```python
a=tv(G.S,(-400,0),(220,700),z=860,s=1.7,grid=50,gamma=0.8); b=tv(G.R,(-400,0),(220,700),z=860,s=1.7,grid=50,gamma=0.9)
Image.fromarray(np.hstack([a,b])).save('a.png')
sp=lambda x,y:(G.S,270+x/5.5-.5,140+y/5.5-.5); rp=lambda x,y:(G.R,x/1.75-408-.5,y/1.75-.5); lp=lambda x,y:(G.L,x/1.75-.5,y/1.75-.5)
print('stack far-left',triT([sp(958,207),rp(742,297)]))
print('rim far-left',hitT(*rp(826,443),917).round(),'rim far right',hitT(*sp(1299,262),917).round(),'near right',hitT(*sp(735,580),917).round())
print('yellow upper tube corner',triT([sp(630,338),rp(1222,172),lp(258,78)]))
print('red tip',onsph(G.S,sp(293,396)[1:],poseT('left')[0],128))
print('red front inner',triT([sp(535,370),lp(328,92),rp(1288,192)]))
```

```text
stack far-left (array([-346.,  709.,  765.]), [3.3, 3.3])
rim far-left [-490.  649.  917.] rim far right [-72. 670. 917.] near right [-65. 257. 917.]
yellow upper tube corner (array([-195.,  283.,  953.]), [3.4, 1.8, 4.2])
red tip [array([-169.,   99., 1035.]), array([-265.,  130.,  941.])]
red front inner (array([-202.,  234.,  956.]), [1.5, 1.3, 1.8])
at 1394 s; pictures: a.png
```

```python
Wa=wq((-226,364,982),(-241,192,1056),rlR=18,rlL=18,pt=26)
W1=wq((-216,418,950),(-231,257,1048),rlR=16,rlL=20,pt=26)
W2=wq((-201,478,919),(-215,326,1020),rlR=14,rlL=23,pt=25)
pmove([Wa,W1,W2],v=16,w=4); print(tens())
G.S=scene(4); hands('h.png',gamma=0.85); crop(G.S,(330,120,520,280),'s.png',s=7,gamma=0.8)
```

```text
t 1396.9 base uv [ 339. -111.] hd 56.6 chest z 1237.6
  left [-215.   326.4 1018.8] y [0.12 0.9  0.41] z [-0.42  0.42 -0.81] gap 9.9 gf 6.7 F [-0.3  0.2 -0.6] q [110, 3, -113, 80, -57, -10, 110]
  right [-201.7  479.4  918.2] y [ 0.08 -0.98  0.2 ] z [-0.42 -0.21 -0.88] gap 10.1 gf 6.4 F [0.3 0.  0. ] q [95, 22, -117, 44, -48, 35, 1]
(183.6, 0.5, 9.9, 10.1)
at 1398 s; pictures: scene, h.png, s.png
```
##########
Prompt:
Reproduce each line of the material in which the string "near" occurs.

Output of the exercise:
print('rim far-left',hitT(*rp(826,443),917).round(),'rim far right',hitT(*sp(1299,262),917).round(),'near right',hitT(*sp(735,580),917).round())
rim far-left [-490.  649.  917.] rim far right [-72. 670. 917.] near right [-65. 257. 917.]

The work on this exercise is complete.